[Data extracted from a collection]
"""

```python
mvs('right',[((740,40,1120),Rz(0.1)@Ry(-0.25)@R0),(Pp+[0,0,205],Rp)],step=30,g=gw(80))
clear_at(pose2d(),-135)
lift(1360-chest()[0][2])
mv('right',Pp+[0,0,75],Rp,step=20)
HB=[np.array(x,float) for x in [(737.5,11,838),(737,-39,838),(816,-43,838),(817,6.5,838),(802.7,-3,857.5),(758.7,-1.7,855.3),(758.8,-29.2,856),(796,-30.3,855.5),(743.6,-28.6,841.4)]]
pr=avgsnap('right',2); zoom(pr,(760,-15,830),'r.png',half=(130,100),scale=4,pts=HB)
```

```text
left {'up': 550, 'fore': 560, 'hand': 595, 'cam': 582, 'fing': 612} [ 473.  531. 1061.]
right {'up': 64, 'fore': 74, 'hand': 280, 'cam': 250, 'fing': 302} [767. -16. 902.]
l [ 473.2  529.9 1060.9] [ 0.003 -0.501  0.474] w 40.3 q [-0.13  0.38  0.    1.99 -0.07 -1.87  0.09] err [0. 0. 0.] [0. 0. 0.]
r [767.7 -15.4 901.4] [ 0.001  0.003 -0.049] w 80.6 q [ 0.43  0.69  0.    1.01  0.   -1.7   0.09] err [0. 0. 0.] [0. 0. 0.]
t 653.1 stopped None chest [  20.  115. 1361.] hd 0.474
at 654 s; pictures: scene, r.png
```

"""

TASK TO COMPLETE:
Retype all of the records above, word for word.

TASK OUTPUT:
```python
mvs('right',[((740,40,1120),Rz(0.1)@Ry(-0.25)@R0),(Pp+[0,0,205],Rp)],step=30,g=gw(80))
clear_at(pose2d(),-135)
lift(1360-chest()[0][2])
mv('right',Pp+[0,0,75],Rp,step=20)
HB=[np.array(x,float) for x in [(737.5,11,838),(737,-39,838),(816,-43,838),(817,6.5,838),(802.7,-3,857.5),(758.7,-1.7,855.3),(758.8,-29.2,856),(796,-30.3,855.5),(743.6,-28.6,841.4)]]
pr=avgsnap('right',2); zoom(pr,(760,-15,830),'r.png',half=(130,100),scale=4,pts=HB)
```

```text
left {'up': 550, 'fore': 560, 'hand': 595, 'cam': 582, 'fing': 612} [ 473.  531. 1061.]
right {'up': 64, 'fore': 74, 'hand': 280, 'cam': 250, 'fing': 302} [767. -16. 902.]
l [ 473.2  529.9 1060.9] [ 0.003 -0.501  0.474] w 40.3 q [-0.13  0.38  0.    1.99 -0.07 -1.87  0.09] err [0. 0. 0.] [0. 0. 0.]
r [767.7 -15.4 901.4] [ 0.001  0.003 -0.049] w 80.6 q [ 0.43  0.69  0.    1.01  0.   -1.7   0.09] err [0. 0. 0.] [0. 0. 0.]
t 653.1 stopped None chest [  20.  115. 1361.] hd 0.474
at 654 s; pictures: scene, r.png
```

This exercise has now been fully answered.